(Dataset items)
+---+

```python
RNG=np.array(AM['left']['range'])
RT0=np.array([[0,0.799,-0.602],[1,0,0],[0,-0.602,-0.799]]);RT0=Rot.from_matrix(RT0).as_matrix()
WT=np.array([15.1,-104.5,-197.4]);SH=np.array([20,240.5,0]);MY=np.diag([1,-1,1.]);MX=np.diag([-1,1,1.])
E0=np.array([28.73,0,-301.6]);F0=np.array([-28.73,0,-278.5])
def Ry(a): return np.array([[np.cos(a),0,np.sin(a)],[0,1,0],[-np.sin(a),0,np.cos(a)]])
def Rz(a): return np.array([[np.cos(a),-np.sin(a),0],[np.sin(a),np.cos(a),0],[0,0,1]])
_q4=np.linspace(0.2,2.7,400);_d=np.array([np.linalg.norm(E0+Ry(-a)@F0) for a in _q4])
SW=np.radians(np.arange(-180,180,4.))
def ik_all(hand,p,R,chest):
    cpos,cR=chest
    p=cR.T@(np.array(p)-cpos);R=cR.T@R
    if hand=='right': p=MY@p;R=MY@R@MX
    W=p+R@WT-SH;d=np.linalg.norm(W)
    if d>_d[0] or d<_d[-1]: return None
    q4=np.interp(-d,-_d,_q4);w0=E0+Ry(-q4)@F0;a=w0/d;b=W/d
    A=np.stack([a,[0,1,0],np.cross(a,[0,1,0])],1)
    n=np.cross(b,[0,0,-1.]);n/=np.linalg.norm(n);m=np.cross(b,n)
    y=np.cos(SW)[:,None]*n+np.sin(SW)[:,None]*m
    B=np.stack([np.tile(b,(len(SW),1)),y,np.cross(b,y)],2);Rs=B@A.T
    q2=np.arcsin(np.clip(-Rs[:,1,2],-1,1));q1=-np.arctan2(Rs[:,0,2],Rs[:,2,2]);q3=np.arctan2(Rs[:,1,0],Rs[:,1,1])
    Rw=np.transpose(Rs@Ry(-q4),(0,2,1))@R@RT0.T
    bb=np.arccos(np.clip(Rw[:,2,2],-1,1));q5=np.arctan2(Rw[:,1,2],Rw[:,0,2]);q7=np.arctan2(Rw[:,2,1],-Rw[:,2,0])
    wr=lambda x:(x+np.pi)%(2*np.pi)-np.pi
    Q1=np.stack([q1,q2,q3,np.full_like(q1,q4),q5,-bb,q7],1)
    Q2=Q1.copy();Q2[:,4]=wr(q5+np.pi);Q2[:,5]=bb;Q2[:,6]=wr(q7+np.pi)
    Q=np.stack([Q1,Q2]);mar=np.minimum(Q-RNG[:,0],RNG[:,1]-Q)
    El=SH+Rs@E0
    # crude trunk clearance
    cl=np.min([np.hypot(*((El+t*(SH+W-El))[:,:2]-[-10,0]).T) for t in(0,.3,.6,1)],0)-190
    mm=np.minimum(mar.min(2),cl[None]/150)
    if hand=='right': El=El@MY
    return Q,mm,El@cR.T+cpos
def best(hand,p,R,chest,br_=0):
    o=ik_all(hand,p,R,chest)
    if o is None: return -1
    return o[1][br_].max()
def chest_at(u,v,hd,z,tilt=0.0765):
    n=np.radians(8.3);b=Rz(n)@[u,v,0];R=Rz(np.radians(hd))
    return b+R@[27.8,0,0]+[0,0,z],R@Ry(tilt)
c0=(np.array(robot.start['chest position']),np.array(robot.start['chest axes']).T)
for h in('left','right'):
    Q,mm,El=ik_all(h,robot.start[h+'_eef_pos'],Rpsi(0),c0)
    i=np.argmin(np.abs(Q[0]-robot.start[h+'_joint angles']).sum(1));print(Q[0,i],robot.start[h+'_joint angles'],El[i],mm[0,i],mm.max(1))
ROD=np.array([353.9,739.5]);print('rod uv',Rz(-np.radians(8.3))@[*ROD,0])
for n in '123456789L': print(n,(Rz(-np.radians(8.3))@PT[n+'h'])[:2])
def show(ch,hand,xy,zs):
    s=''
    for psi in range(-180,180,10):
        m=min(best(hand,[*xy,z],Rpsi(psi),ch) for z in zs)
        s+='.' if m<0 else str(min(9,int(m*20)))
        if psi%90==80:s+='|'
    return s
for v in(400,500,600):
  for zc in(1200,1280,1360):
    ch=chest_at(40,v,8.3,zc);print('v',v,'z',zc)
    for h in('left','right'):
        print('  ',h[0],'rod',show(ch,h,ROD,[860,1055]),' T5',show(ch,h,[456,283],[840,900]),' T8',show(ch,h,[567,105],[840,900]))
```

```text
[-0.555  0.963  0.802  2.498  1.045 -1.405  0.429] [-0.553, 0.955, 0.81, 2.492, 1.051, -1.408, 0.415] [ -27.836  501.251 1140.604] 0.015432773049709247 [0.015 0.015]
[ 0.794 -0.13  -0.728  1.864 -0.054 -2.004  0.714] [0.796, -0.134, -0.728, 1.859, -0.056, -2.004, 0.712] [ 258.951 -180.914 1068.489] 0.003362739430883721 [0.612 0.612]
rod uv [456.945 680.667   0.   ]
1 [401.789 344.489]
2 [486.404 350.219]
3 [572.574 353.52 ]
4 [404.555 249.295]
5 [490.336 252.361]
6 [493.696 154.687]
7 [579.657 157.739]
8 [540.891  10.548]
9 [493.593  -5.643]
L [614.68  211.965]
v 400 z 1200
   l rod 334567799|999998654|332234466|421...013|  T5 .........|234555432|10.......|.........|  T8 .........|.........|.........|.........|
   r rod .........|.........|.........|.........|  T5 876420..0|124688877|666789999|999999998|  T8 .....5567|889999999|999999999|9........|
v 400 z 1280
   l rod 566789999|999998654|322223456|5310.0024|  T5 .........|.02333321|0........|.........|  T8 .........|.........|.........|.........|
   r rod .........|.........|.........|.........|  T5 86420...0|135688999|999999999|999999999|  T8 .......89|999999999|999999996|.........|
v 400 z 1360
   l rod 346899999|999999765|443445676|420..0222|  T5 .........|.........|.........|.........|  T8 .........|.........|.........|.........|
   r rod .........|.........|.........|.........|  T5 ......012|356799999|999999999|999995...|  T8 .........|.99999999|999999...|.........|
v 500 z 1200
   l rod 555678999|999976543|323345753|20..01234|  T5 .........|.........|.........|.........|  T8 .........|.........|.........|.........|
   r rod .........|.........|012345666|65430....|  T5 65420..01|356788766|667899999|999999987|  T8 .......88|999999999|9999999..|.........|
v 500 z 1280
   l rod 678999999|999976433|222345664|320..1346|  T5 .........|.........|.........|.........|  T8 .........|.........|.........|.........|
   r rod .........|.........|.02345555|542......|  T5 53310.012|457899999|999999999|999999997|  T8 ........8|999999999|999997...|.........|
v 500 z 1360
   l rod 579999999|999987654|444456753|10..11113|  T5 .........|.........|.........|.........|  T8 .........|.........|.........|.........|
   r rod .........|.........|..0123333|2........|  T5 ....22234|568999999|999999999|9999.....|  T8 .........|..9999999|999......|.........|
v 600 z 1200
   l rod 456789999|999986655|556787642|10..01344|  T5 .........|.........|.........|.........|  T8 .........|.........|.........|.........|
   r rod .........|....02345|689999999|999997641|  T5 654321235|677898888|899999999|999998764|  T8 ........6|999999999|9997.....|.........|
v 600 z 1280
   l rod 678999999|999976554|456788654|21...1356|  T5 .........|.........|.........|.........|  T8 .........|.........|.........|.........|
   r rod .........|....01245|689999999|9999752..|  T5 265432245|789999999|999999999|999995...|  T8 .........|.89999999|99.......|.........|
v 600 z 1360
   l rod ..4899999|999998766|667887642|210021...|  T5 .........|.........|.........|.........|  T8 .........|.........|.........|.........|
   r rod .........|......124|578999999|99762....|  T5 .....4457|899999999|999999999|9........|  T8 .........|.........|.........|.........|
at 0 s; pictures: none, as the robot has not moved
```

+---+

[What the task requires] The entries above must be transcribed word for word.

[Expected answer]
```python
RNG=np.array(AM['left']['range'])
RT0=np.array([[0,0.799,-0.602],[1,0,0],[0,-0.602,-0.799]]);RT0=Rot.from_matrix(RT0).as_matrix()
WT=np.array([15.1,-104.5,-197.4]);SH=np.array([20,240.5,0]);MY=np.diag([1,-1,1.]);MX=np.diag([-1,1,1.])
E0=np.array([28.73,0,-301.6]);F0=np.array([-28.73,0,-278.5])
def Ry(a): return np.array([[np.cos(a),0,np.sin(a)],[0,1,0],[-np.sin(a),0,np.cos(a)]])
def Rz(a): return np.array([[np.cos(a),-np.sin(a),0],[np.sin(a),np.cos(a),0],[0,0,1]])
_q4=np.linspace(0.2,2.7,400);_d=np.array([np.linalg.norm(E0+Ry(-a)@F0) for a in _q4])
SW=np.radians(np.arange(-180,180,4.))
def ik_all(hand,p,R,chest):
    cpos,cR=chest
    p=cR.T@(np.array(p)-cpos);R=cR.T@R
    if hand=='right': p=MY@p;R=MY@R@MX
    W=p+R@WT-SH;d=np.linalg.norm(W)
    if d>_d[0] or d<_d[-1]: return None
    q4=np.interp(-d,-_d,_q4);w0=E0+Ry(-q4)@F0;a=w0/d;b=W/d
    A=np.stack([a,[0,1,0],np.cross(a,[0,1,0])],1)
    n=np.cross(b,[0,0,-1.]);n/=np.linalg.norm(n);m=np.cross(b,n)
    y=np.cos(SW)[:,None]*n+np.sin(SW)[:,None]*m
    B=np.stack([np.tile(b,(len(SW),1)),y,np.cross(b,y)],2);Rs=B@A.T
    q2=np.arcsin(np.clip(-Rs[:,1,2],-1,1));q1=-np.arctan2(Rs[:,0,2],Rs[:,2,2]);q3=np.arctan2(Rs[:,1,0],Rs[:,1,1])
    Rw=np.transpose(Rs@Ry(-q4),(0,2,1))@R@RT0.T
    bb=np.arccos(np.clip(Rw[:,2,2],-1,1));q5=np.arctan2(Rw[:,1,2],Rw[:,0,2]);q7=np.arctan2(Rw[:,2,1],-Rw[:,2,0])
    wr=lambda x:(x+np.pi)%(2*np.pi)-np.pi
    Q1=np.stack([q1,q2,q3,np.full_like(q1,q4),q5,-bb,q7],1)
    Q2=Q1.copy();Q2[:,4]=wr(q5+np.pi);Q2[:,5]=bb;Q2[:,6]=wr(q7+np.pi)
    Q=np.stack([Q1,Q2]);mar=np.minimum(Q-RNG[:,0],RNG[:,1]-Q)
    El=SH+Rs@E0
    # crude trunk clearance
    cl=np.min([np.hypot(*((El+t*(SH+W-El))[:,:2]-[-10,0]).T) for t in(0,.3,.6,1)],0)-190
    mm=np.minimum(mar.min(2),cl[None]/150)
    if hand=='right': El=El@MY
    return Q,mm,El@cR.T+cpos
def best(hand,p,R,chest,br_=0):
    o=ik_all(hand,p,R,chest)
    if o is None: return -1
    return o[1][br_].max()
def chest_at(u,v,hd,z,tilt=0.0765):
    n=np.radians(8.3);b=Rz(n)@[u,v,0];R=Rz(np.radians(hd))
    return b+R@[27.8,0,0]+[0,0,z],R@Ry(tilt)
c0=(np.array(robot.start['chest position']),np.array(robot.start['chest axes']).T)
for h in('left','right'):
    Q,mm,El=ik_all(h,robot.start[h+'_eef_pos'],Rpsi(0),c0)
    i=np.argmin(np.abs(Q[0]-robot.start[h+'_joint angles']).sum(1));print(Q[0,i],robot.start[h+'_joint angles'],El[i],mm[0,i],mm.max(1))
ROD=np.array([353.9,739.5]);print('rod uv',Rz(-np.radians(8.3))@[*ROD,0])
for n in '123456789L': print(n,(Rz(-np.radians(8.3))@PT[n+'h'])[:2])
def show(ch,hand,xy,zs):
    s=''
    for psi in range(-180,180,10):
        m=min(best(hand,[*xy,z],Rpsi(psi),ch) for z in zs)
        s+='.' if m<0 else str(min(9,int(m*20)))
        if psi%90==80:s+='|'
    return s
for v in(400,500,600):
  for zc in(1200,1280,1360):
    ch=chest_at(40,v,8.3,zc);print('v',v,'z',zc)
    for h in('left','right'):
        print('  ',h[0],'rod',show(ch,h,ROD,[860,1055]),' T5',show(ch,h,[456,283],[840,900]),' T8',show(ch,h,[567,105],[840,900]))
```

```text
[-0.555  0.963  0.802  2.498  1.045 -1.405  0.429] [-0.553, 0.955, 0.81, 2.492, 1.051, -1.408, 0.415] [ -27.836  501.251 1140.604] 0.015432773049709247 [0.015 0.015]
[ 0.794 -0.13  -0.728  1.864 -0.054 -2.004  0.714] [0.796, -0.134, -0.728, 1.859, -0.056, -2.004, 0.712] [ 258.951 -180.914 1068.489] 0.003362739430883721 [0.612 0.612]
rod uv [456.945 680.667   0.   ]
1 [401.789 344.489]
2 [486.404 350.219]
3 [572.574 353.52 ]
4 [404.555 249.295]
5 [490.336 252.361]
6 [493.696 154.687]
7 [579.657 157.739]
8 [540.891  10.548]
9 [493.593  -5.643]
L [614.68  211.965]
v 400 z 1200
   l rod 334567799|999998654|332234466|421...013|  T5 .........|234555432|10.......|.........|  T8 .........|.........|.........|.........|
   r rod .........|.........|.........|.........|  T5 876420..0|124688877|666789999|999999998|  T8 .....5567|889999999|999999999|9........|
v 400 z 1280
   l rod 566789999|999998654|322223456|5310.0024|  T5 .........|.02333321|0........|.........|  T8 .........|.........|.........|.........|
   r rod .........|.........|.........|.........|  T5 86420...0|135688999|999999999|999999999|  T8 .......89|999999999|999999996|.........|
v 400 z 1360
   l rod 346899999|999999765|443445676|420..0222|  T5 .........|.........|.........|.........|  T8 .........|.........|.........|.........|
   r rod .........|.........|.........|.........|  T5 ......012|356799999|999999999|999995...|  T8 .........|.99999999|999999...|.........|
v 500 z 1200
   l rod 555678999|999976543|323345753|20..01234|  T5 .........|.........|.........|.........|  T8 .........|.........|.........|.........|
   r rod .........|.........|012345666|65430....|  T5 65420..01|356788766|667899999|999999987|  T8 .......88|999999999|9999999..|.........|
v 500 z 1280
   l rod 678999999|999976433|222345664|320..1346|  T5 .........|.........|.........|.........|  T8 .........|.........|.........|.........|
   r rod .........|.........|.02345555|542......|  T5 53310.012|457899999|999999999|999999997|  T8 ........8|999999999|999997...|.........|
v 500 z 1360
   l rod 579999999|999987654|444456753|10..11113|  T5 .........|.........|.........|.........|  T8 .........|.........|.........|.........|
   r rod .........|.........|..0123333|2........|  T5 ....22234|568999999|999999999|9999.....|  T8 .........|..9999999|999......|.........|
v 600 z 1200
   l rod 456789999|999986655|556787642|10..01344|  T5 .........|.........|.........|.........|  T8 .........|.........|.........|.........|
   r rod .........|....02345|689999999|999997641|  T5 654321235|677898888|899999999|999998764|  T8 ........6|999999999|9997.....|.........|
v 600 z 1280
   l rod 678999999|999976554|456788654|21...1356|  T5 .........|.........|.........|.........|  T8 .........|.........|.........|.........|
   r rod .........|....01245|689999999|9999752..|  T5 265432245|789999999|999999999|999995...|  T8 .........|.89999999|99.......|.........|
v 600 z 1360
   l rod ..4899999|999998766|667887642|210021...|  T5 .........|.........|.........|.........|  T8 .........|.........|.........|.........|
   r rod .........|......124|578999999|99762....|  T5 .....4457|899999999|999999999|9........|  T8 .........|.........|.........|.........|
at 0 s; pictures: none, as the robot has not moved
```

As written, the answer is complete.